The campaign against the inaccurate use of gavels to represent the UK legal system has stepped up a notch with the shocking discovery that the accident prone Law Society has fallen into the ignorance trap.

Legal Cheek readers will be well aware of various bodies — ranging from the BBC to several law schools and others — that have unthinkingly reached for gavel imagery, their rationale presumably polluted by countless US courtroom dramas.

All should have known better — but this latest clanger is arguably the most egregious of the lot.

The Law Society represents the nearly 160,000 solicitors currently on the roll in England and Wales. In the dark and distant past, solicitors would have whiled away any time in court sitting behind counsel and probably drifting off as the barristers droned on.

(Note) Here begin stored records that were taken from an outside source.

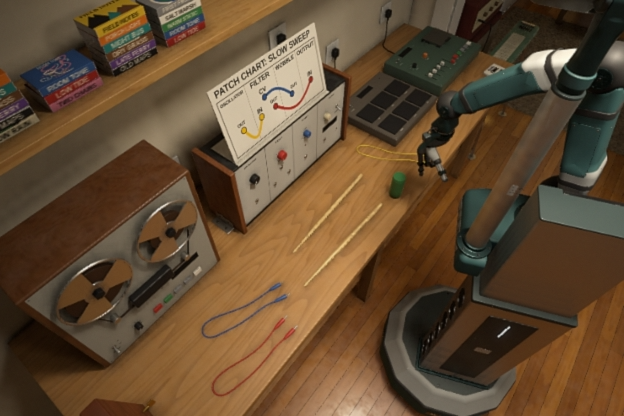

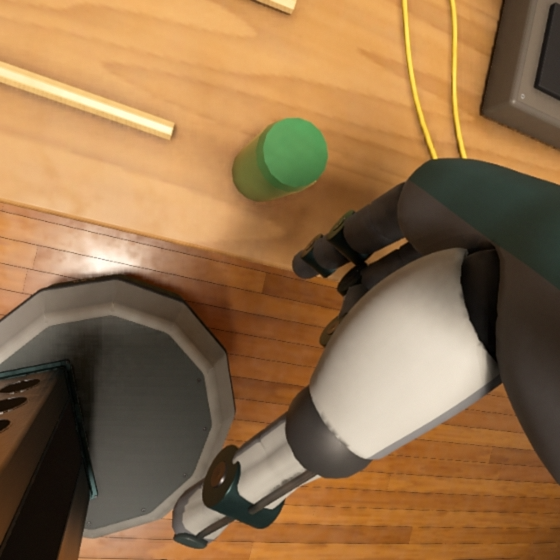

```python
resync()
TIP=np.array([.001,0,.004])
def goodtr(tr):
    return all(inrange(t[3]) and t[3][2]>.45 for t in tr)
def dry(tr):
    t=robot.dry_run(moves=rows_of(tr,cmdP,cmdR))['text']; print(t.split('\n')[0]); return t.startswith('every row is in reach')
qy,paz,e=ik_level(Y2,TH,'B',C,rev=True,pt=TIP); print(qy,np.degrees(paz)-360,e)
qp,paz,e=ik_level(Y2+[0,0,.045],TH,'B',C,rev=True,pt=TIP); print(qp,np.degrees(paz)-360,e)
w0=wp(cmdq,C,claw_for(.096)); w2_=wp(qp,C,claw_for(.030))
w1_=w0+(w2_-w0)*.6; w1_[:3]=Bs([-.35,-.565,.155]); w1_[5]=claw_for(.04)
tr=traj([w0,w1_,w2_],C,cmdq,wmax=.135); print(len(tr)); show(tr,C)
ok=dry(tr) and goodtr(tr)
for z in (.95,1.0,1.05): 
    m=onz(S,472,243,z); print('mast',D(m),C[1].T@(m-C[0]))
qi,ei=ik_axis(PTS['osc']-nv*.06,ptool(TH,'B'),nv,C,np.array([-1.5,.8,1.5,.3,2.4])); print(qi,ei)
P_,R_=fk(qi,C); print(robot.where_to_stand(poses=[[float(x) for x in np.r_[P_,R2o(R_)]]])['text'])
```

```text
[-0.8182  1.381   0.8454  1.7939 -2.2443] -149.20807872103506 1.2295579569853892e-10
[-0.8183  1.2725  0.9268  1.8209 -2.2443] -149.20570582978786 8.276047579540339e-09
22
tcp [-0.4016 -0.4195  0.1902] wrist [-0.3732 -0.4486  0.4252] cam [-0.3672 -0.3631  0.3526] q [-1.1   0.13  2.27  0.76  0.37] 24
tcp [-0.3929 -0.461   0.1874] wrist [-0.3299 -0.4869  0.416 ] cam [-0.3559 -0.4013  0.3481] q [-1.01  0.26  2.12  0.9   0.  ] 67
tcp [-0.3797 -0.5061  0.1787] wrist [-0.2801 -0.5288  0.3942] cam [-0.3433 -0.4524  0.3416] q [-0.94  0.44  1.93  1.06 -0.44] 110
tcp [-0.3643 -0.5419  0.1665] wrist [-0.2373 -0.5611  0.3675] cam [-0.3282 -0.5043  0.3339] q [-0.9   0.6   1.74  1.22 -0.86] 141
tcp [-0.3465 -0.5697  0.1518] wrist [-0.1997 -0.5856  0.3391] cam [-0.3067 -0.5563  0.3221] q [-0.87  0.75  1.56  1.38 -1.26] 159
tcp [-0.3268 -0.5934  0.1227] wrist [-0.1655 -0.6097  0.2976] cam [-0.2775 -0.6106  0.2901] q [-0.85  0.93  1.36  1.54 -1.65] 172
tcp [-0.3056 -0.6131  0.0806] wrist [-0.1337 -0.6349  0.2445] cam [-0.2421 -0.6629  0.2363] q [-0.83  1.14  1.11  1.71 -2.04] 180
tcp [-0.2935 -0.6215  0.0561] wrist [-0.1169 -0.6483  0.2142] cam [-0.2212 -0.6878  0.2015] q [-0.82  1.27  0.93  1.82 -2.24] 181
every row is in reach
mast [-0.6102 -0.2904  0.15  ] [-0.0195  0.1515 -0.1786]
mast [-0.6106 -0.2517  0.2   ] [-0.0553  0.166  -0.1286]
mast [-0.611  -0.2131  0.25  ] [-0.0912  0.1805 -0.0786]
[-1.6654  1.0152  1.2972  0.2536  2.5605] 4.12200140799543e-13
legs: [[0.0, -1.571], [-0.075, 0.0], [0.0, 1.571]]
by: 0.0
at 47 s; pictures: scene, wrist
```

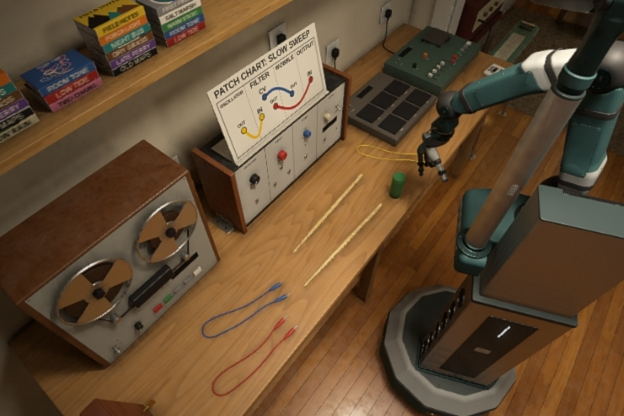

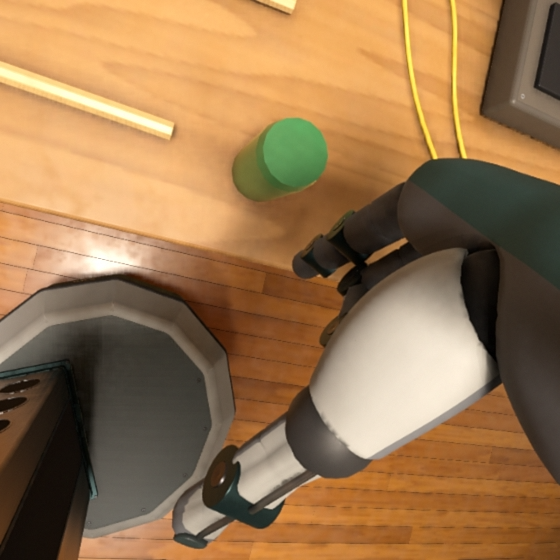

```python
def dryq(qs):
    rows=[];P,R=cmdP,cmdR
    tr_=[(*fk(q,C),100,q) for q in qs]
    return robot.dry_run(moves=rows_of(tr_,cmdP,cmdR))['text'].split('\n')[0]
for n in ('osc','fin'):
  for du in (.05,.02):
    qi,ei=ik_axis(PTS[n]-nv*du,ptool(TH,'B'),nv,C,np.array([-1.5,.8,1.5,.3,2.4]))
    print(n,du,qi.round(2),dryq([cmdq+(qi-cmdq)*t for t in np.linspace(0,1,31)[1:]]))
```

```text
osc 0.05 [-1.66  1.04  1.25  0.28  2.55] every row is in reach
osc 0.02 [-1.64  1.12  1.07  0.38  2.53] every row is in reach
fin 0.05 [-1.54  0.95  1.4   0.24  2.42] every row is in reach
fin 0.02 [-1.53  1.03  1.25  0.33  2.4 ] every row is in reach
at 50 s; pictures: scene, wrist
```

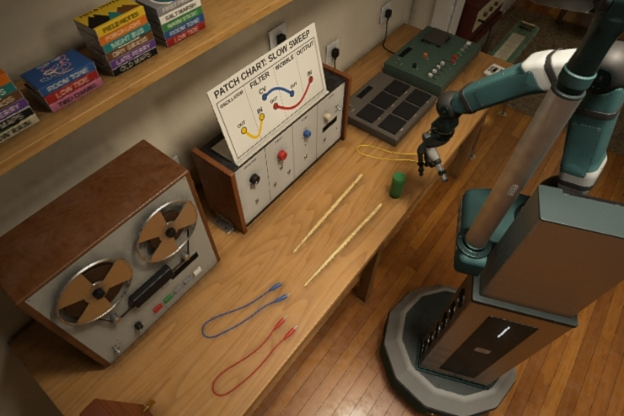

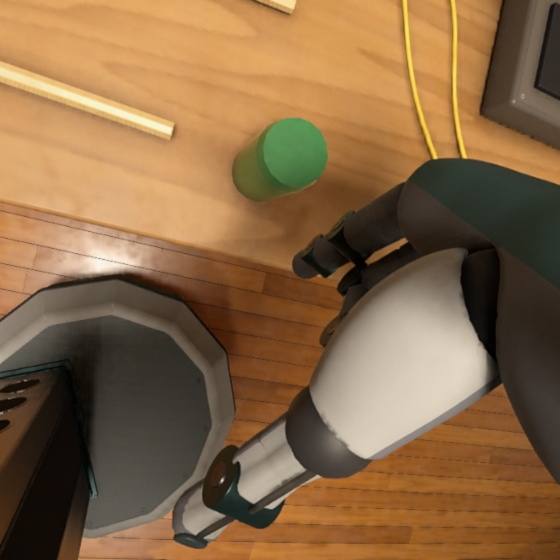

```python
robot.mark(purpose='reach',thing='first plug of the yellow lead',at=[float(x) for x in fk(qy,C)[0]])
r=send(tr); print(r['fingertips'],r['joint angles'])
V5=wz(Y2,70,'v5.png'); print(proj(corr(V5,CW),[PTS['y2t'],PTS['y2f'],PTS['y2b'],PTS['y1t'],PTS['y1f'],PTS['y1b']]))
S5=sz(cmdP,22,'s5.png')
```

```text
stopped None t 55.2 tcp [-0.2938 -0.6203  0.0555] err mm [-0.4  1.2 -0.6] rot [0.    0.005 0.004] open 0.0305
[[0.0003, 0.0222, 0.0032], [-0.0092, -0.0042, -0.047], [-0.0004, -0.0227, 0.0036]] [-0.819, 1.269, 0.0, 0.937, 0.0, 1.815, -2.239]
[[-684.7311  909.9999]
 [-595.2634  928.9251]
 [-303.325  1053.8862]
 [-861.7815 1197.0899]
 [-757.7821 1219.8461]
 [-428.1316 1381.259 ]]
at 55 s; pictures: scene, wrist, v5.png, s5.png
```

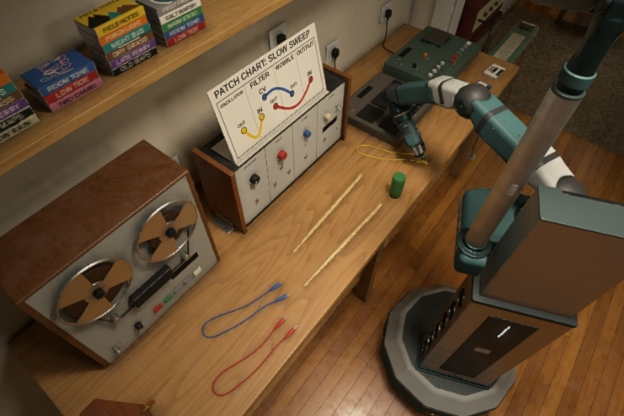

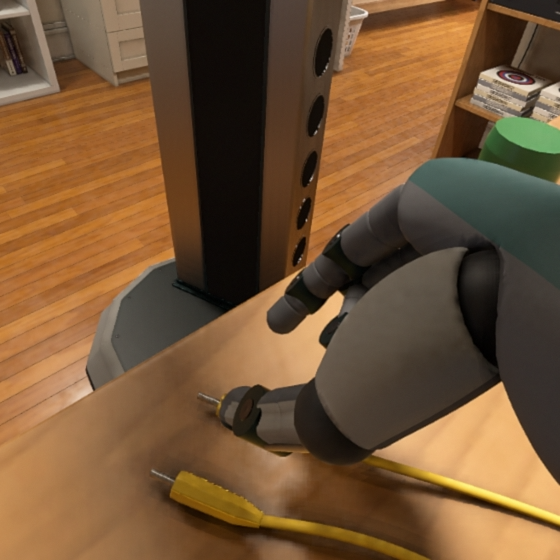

But ever since implementation of the Courts and Legal Services Act 1990, solicitor-advocates have increasingly been on their feet in the higher courts of England and Wales. And they will undoubtedly be aware that the judges they appear before don’t bash gavels.

Nonetheless, that point seems to have eluded the solicitors’ representative body. What’s worse, the society’s display of gavel drawings appear in two very public sections of its website.

gavel

First, the icon illustrates the “getting help with your legal issue” section of the site the public is directed to when searching for a solicitor. Then it crops up again, this time on the “law careers” page of the site.

screenshot

If nothing else, Chancery Lane is guilty of furthering already widespread public misconceptions about court processes, while making itself look like a right numpty before its own membership.

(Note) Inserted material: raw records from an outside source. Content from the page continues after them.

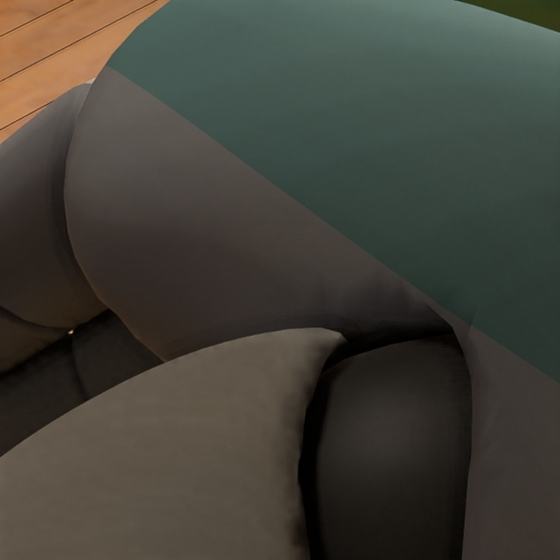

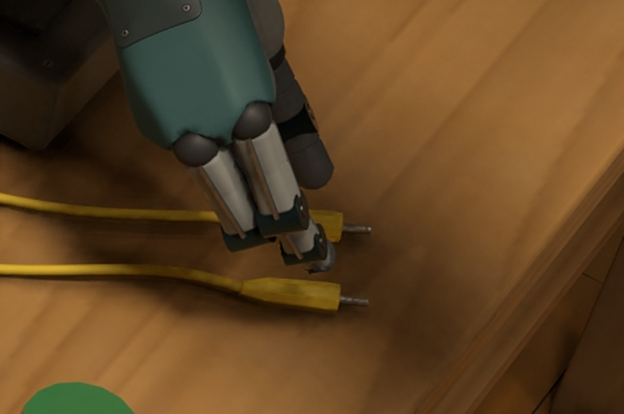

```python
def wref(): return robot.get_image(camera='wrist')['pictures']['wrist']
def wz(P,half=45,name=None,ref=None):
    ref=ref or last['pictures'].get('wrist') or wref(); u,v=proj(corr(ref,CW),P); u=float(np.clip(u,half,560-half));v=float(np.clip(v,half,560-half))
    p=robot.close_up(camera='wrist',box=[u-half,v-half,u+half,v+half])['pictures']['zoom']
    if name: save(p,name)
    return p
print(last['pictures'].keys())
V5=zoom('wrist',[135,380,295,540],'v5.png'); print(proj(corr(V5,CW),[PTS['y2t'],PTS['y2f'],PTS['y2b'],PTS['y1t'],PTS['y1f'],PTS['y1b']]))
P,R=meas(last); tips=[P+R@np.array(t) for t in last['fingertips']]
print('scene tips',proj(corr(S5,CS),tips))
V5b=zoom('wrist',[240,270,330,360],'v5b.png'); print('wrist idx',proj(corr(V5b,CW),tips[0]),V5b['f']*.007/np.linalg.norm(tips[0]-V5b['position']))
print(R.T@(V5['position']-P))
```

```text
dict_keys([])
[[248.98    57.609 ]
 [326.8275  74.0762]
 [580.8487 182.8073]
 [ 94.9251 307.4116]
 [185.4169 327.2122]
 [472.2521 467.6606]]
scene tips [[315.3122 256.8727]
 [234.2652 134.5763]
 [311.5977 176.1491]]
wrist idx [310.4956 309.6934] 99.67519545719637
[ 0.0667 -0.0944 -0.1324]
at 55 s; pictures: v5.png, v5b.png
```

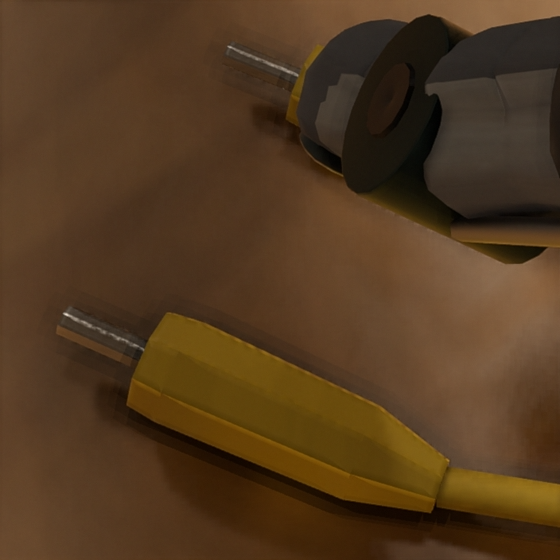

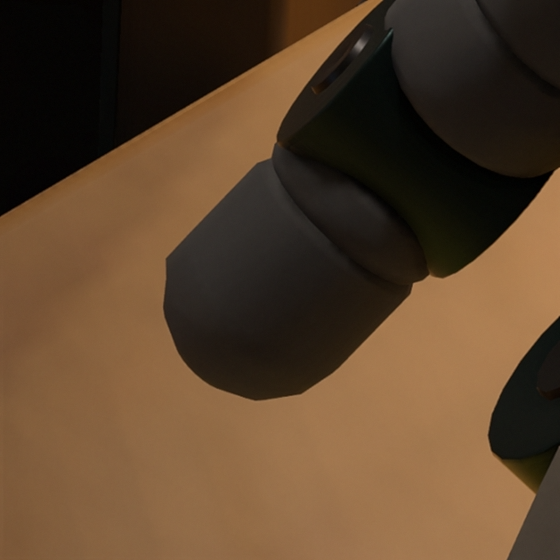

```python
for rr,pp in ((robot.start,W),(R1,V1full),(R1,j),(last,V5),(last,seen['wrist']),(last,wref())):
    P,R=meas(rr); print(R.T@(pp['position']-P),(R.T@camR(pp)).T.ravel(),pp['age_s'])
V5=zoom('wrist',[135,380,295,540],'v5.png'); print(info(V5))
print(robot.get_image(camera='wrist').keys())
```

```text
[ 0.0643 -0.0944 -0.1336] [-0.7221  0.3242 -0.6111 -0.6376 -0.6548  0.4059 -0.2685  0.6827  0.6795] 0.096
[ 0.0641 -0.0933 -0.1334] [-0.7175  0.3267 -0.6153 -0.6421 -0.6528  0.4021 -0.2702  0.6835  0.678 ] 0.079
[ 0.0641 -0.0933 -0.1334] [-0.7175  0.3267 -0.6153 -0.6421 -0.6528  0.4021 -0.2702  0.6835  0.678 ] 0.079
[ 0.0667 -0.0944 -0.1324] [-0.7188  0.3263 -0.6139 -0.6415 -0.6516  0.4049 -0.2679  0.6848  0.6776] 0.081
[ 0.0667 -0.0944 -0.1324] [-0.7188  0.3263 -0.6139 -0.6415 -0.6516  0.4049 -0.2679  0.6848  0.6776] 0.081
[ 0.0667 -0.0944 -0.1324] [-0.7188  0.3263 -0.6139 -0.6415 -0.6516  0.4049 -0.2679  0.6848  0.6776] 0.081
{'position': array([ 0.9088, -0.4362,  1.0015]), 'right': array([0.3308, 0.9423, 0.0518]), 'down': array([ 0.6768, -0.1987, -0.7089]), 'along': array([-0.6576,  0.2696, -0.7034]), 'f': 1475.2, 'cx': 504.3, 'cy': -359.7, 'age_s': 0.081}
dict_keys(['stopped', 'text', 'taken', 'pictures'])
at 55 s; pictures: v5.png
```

When the error was pointed out, the society put up its hands, and in the time honoured way of large institutions, blamed a contractor. But to be fair, the usually staid institution exhibited a sense of humility and humour over the cock up, with a spokesman saying:

“Thanks for spotting this one, Legal Cheek. Before you know it, we’ll have Judge Judy on the site. We sometimes use external agencies to develop our website and on this occasion a gavel slipped through. We’ll be updating it in the next few days.”

The “next few days” has turned into at least a fortnight, and the gavels are still there. But then time moves slowly at Chancery Lane.

And as far as Judge Judy is concerned, Legal Cheek has a better suggestion: how about Judge Rinder as the society’s next chief executive …?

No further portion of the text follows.